SHERIDAN — A long-vacant and blighted industrial building in a small Montcalm County village could be demolished with the help of a federal grant, better positioning the community for redevelopment in the future.

A consortium of The Right Place Inc., the Montcalm County Economic Alliance and the Michigan Economic Development Corp. (MEDC) is pursuing a $415,000 Community Development Block Grant from the U.S. Department of Housing and Urban Development (HUD) to bring down the dilapidated Carnation evaporated milk plant in the rural village of Sheridan.

“It’s a blighting influence,” Rick Chapla, vice president of business development at The Right Place, said of the building. “This is a structure that is decrepit and falling apart and doesn’t have reuse potential. It’s long been the village’s desire to remove the building.”

The factory, which closed decades ago, now has a “small forest growing inside” and is in danger of collapsing onto M-66, said Ryan Kilpatrick, community assistance specialist at the MEDC.

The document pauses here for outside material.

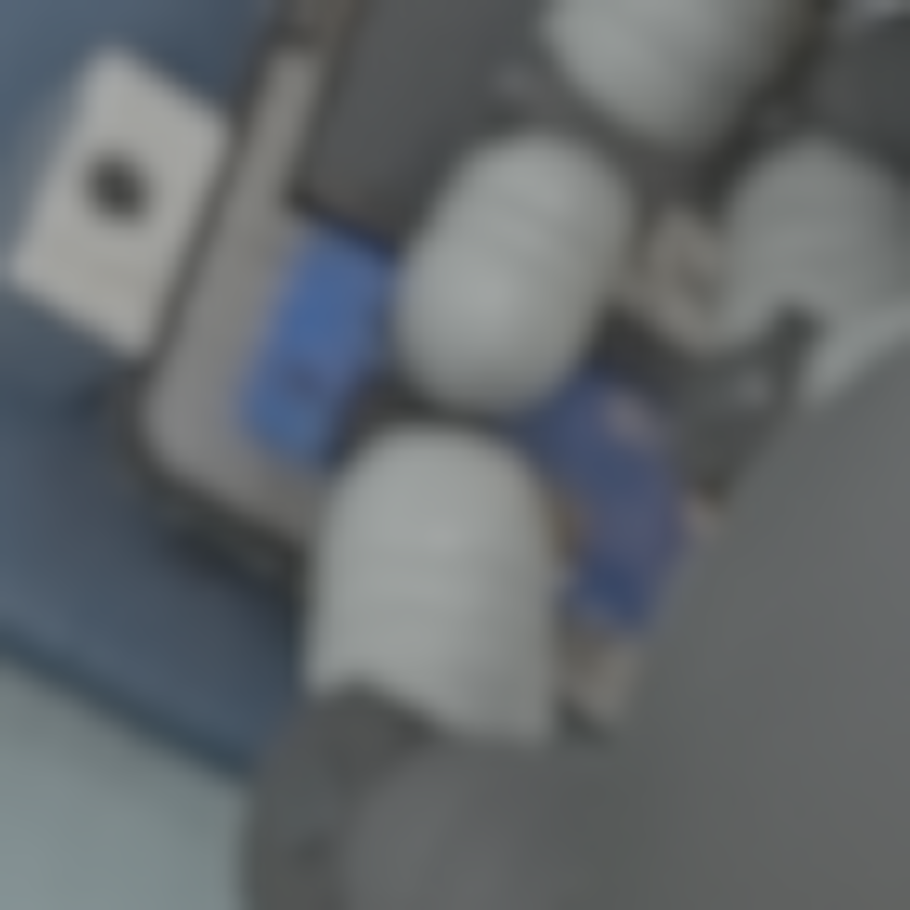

“That building is not favorable to economic development,” Kilpatrick said. “It’s important for us to help (Sheridan) have a pro-growth image and take care of safety and welfare.”

The HUD grant for demolition, cleanup and remediation of the site — which would be converted to grass — must be approved by the Michigan Strategic Fund board of directors, who will consider the grant at their next meeting on Oct. 27.

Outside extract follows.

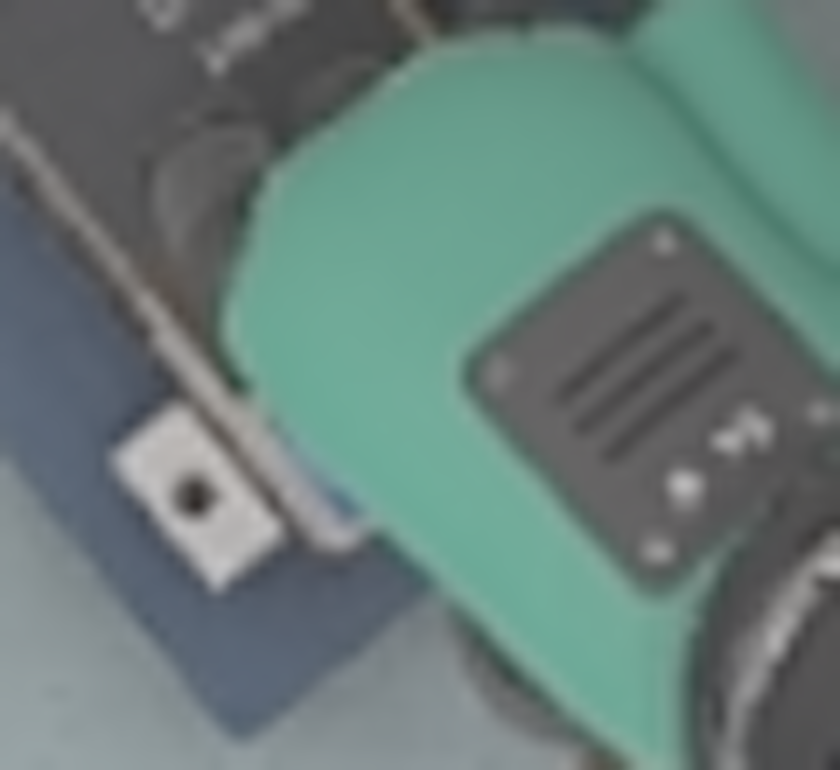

There are no immediate redevelopment plans at the approximately two-acre site. Under the requirements of the CDBG grant, the community must leave the site vacant until a job-creator decides to move in.

Economic developers see these types of badly blighted buildings as strong deterrents to private investment, not just on the immediate blighted property but for the community as a whole.

That’s why it was important for The Right Place to get involved after it created a partnership with the Montcalm Economic Alliance in January, Chapla said. The three-year contract calls for the nonprofit economic development group to assist the largely rural county northeast of Grand Rapids in its business attraction, expansion and retention efforts.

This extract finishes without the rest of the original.